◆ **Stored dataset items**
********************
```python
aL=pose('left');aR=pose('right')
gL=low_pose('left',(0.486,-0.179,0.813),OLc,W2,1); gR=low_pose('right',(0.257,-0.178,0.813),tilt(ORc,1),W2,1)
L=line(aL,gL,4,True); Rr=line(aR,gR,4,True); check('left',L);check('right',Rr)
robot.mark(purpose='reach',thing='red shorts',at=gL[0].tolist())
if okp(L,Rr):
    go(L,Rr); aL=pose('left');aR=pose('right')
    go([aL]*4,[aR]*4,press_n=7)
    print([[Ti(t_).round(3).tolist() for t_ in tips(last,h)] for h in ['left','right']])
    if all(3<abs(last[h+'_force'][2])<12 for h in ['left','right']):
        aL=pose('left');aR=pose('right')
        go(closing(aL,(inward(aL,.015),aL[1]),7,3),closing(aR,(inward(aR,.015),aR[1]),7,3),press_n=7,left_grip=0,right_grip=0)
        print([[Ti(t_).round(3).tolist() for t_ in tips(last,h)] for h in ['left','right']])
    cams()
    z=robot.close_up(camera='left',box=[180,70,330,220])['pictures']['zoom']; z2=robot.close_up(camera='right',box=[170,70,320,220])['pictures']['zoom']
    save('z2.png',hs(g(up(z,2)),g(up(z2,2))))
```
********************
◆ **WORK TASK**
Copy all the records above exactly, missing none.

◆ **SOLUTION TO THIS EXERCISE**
```python
aL=pose('left');aR=pose('right')
gL=low_pose('left',(0.486,-0.179,0.813),OLc,W2,1); gR=low_pose('right',(0.257,-0.178,0.813),tilt(ORc,1),W2,1)
L=line(aL,gL,4,True); Rr=line(aR,gR,4,True); check('left',L);check('right',Rr)
robot.mark(purpose='reach',thing='red shorts',at=gL[0].tolist())
if okp(L,Rr):
    go(L,Rr); aL=pose('left');aR=pose('right')
    go([aL]*4,[aR]*4,press_n=7)
    print([[Ti(t_).round(3).tolist() for t_ in tips(last,h)] for h in ['left','right']])
    if all(3<abs(last[h+'_force'][2])<12 for h in ['left','right']):
        aL=pose('left');aR=pose('right')
        go(closing(aL,(inward(aL,.015),aL[1]),7,3),closing(aR,(inward(aR,.015),aR[1]),7,3),press_n=7,left_grip=0,right_grip=0)
        print([[Ti(t_).round(3).tolist() for t_ in tips(last,h)] for h in ['left','right']])
    cams()
    z=robot.close_up(camera='left',box=[180,70,330,220])['pictures']['zoom']; z2=robot.close_up(camera='right',box=[170,70,320,220])['pictures']['zoom']
    save('z2.png',hs(g(up(z,2)),g(up(z2,2))))
```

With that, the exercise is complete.